Ia pun merokok dan meninggalkan tempat itu bagaikan tanpa dosa dan penuh kemenangan.
"Kring-kring" , alarm hpku berbunyi dan aku terbangun terduduk.
Syukurlah, cuma mimpi buruk pikirku. Dengan berusaha sekuat tenaga sambil malas malasan aku berusaha tuk berjalan ke kamar mandi.

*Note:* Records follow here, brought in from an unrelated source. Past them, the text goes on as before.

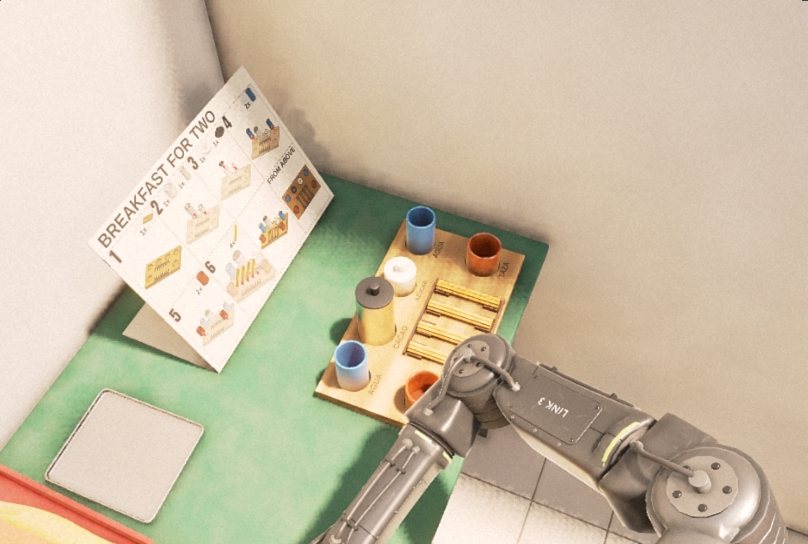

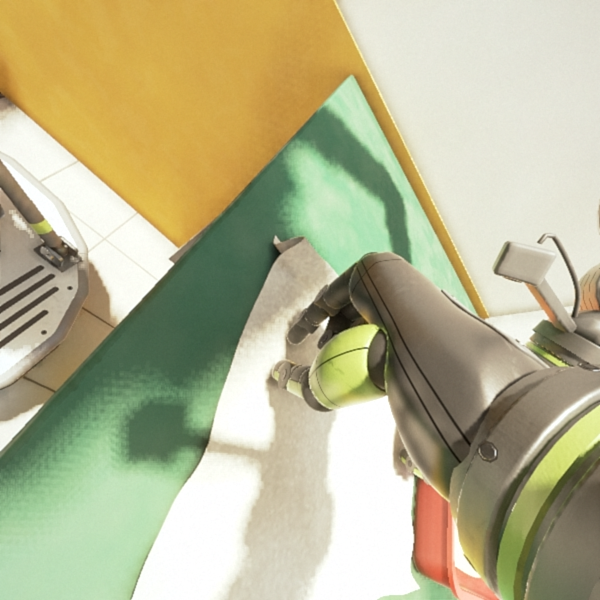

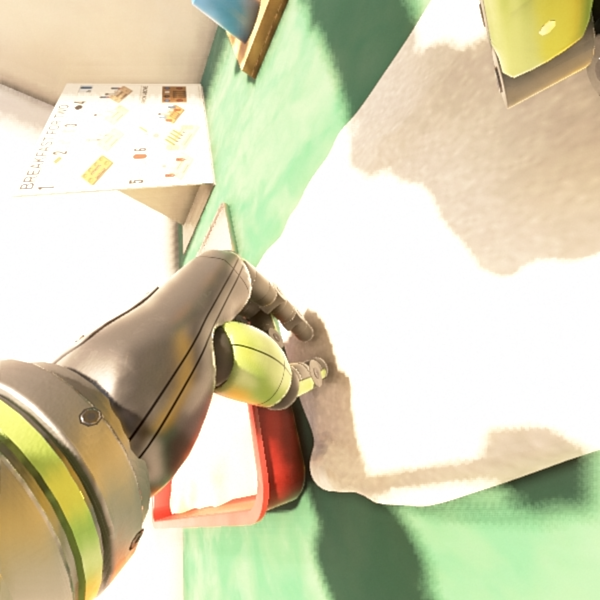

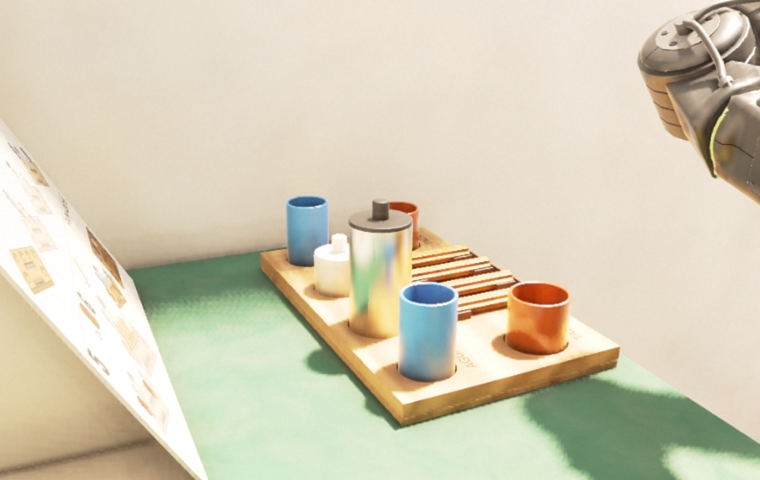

Aku pun mencuci wajahku dan alangkah terkejutnya aku ketika melihat tanganku bersimbah darah, pun ketika melihat wajahku di cermin penuh dengan darah seolah disiramkan ke wajahku.
Aku terdiam dan akhirnya aku tersadar bahwa yang terjadi semalam itu nyata. Terlihat pakaian hitam yang kukenakan saat pembunuhan semalam serta pisau militer milik ayahku yang kugunakan untuk menebas leher ayahku.
Ya,
Akulah Ravi , orang yang dianggap ayahku sebagai ancaman kematian olehnya, aku lah yang diceritakan ayahku selalu ada dalam visi ibuku yang memiliki kemampuan khusus dan aku lah yang diselamatkan oleh ibuku dan berhasil melarikan diri dari perbuatan keji ayahku.
Namun, aku tidak berlari sendiri, kematian ibuku memberikan luka mendalam dan memberikan dendam terhadap ayahku.
Ya, sosok yang membunuh ayahku bukanlah aku, dia lah Rava "diriku yang lain" yang terlahir dari luka dan dendamku.